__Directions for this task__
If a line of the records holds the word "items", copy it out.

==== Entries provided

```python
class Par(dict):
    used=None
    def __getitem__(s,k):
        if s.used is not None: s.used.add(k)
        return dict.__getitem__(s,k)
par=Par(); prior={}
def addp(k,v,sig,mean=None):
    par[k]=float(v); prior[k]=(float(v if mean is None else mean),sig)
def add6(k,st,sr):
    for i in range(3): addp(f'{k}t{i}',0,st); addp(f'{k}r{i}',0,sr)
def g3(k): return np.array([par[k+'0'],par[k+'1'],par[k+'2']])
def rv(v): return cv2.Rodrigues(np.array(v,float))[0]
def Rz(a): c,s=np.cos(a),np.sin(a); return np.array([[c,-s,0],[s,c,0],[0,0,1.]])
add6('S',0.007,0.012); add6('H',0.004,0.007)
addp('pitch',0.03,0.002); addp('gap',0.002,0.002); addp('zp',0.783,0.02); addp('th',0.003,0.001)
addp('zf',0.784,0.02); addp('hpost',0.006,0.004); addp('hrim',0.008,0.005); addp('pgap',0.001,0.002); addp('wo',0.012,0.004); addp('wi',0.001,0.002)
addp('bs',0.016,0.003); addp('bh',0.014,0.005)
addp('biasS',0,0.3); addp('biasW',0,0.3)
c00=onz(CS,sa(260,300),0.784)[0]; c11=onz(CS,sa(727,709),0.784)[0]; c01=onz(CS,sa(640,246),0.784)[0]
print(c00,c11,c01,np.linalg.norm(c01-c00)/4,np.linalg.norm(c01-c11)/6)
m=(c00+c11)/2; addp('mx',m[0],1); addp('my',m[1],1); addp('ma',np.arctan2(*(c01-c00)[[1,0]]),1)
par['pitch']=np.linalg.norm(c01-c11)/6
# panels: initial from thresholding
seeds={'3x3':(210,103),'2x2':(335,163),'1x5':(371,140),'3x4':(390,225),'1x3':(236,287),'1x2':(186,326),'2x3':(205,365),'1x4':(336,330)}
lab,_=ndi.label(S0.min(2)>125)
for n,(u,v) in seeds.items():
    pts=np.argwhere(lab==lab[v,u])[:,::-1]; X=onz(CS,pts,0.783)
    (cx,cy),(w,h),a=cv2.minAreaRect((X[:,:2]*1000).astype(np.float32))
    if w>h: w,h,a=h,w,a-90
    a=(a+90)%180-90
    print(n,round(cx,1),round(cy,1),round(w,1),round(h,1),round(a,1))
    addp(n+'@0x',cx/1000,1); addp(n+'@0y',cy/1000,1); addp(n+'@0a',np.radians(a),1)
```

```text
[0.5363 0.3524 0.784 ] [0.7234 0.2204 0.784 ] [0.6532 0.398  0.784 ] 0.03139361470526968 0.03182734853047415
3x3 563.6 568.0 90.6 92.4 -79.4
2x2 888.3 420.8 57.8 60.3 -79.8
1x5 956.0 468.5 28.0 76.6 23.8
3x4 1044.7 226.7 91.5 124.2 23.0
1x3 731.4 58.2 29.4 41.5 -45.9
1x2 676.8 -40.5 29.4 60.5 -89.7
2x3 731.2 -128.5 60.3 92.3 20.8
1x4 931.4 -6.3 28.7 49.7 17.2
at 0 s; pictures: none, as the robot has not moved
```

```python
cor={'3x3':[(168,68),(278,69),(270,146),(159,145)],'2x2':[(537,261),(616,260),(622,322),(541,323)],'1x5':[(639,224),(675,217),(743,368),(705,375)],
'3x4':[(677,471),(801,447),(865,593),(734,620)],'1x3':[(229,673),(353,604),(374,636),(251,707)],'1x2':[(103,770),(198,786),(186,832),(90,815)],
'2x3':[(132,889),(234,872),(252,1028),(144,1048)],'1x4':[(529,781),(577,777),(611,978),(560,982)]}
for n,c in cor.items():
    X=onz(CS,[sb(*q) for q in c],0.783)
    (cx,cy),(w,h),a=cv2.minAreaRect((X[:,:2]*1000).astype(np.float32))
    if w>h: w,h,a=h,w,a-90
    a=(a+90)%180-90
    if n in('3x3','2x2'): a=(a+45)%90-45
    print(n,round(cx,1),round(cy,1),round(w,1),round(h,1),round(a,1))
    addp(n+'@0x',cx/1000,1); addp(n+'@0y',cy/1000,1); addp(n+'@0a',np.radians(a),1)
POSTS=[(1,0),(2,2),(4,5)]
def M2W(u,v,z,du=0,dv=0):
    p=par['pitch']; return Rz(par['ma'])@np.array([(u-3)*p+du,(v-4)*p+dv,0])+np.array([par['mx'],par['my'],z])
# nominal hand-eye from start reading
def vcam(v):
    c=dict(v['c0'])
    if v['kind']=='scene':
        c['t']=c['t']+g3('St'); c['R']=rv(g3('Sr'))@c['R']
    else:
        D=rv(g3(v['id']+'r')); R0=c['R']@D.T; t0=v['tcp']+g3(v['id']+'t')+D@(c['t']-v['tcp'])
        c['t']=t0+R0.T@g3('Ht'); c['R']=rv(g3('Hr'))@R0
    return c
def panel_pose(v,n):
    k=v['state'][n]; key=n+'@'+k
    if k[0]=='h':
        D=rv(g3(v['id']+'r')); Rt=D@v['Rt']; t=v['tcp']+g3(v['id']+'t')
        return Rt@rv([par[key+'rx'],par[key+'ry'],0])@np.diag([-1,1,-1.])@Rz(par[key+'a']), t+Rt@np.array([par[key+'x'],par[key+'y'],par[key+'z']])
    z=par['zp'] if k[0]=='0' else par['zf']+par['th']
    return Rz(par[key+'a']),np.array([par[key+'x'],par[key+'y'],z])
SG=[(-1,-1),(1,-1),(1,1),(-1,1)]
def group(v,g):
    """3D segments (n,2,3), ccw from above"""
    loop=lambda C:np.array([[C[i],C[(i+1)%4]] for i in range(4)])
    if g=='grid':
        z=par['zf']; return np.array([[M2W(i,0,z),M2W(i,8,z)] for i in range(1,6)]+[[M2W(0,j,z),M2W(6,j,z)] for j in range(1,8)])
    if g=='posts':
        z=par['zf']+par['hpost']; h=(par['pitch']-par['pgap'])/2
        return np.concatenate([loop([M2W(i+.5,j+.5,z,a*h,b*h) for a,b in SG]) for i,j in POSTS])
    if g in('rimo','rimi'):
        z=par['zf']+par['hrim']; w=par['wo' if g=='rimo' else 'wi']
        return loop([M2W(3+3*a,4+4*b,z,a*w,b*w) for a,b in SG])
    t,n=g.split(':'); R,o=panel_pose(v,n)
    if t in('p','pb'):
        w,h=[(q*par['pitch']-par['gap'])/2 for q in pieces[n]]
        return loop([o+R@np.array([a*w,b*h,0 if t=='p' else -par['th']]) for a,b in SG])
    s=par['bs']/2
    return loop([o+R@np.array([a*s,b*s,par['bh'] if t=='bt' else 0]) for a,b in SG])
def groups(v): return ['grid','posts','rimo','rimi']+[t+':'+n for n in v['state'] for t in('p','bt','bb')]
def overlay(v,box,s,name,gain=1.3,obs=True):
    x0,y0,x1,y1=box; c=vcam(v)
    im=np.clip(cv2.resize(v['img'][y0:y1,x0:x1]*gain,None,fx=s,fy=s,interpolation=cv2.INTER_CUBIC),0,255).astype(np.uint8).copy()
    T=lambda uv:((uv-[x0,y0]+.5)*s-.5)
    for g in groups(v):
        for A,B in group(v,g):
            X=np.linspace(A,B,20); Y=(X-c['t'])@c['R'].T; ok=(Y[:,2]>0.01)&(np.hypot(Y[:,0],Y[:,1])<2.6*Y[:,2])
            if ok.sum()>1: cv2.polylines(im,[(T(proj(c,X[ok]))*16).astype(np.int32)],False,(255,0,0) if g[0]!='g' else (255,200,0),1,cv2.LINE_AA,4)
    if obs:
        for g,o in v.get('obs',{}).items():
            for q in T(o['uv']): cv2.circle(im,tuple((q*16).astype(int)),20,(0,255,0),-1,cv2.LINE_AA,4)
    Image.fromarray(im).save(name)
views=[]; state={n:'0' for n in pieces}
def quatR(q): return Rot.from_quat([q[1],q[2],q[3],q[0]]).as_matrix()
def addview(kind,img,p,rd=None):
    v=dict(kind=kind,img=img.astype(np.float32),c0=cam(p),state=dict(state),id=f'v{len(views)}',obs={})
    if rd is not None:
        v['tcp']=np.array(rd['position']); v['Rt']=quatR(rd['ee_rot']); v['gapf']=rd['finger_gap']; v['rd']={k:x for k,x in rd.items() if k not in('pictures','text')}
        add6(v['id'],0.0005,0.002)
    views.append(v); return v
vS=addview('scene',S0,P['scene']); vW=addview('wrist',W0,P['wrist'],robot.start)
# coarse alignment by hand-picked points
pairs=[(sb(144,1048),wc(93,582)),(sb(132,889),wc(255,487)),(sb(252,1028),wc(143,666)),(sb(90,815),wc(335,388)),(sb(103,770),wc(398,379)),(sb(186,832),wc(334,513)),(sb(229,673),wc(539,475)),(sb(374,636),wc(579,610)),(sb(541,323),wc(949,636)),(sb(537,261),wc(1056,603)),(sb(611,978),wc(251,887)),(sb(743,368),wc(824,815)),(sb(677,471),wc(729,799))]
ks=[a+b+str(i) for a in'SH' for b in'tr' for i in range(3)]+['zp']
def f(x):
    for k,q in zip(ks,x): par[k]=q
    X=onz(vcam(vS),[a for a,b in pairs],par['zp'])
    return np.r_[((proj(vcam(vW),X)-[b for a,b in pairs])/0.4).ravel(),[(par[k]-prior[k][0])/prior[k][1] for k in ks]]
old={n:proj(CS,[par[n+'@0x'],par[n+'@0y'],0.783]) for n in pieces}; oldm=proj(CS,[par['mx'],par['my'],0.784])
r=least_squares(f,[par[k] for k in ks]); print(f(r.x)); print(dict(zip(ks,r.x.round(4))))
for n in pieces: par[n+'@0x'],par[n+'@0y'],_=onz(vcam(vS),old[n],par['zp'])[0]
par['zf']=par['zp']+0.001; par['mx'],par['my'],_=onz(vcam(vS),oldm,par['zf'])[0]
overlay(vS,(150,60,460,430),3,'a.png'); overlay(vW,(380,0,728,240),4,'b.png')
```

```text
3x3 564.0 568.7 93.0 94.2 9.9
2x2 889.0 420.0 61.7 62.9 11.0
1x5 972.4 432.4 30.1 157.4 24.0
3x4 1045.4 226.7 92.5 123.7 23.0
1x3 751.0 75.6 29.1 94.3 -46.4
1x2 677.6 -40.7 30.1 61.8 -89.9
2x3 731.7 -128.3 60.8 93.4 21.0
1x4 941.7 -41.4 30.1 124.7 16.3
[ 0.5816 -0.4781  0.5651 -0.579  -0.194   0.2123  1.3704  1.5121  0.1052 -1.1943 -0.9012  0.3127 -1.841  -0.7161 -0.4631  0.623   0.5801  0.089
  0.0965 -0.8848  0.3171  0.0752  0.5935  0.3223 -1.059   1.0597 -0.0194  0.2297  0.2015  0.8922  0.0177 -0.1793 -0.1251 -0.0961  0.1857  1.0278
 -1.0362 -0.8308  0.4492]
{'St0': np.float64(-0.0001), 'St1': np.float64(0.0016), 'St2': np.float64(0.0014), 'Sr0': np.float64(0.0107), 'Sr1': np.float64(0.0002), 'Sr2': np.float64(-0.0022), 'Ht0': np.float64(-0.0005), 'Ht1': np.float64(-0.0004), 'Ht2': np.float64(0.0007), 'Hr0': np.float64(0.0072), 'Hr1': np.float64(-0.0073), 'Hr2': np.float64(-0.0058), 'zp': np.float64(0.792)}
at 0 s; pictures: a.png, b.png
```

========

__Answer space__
for n,(u,v) in seeds.items():
for n,c in cor.items():
        for g,o in v.get('obs',{}).items():
        v['tcp']=np.array(rd['position']); v['Rt']=quatR(rd['ee_rot']); v['gapf']=rd['finger_gap']; v['rd']={k:x for k,x in rd.items() if k not in('pictures','text')}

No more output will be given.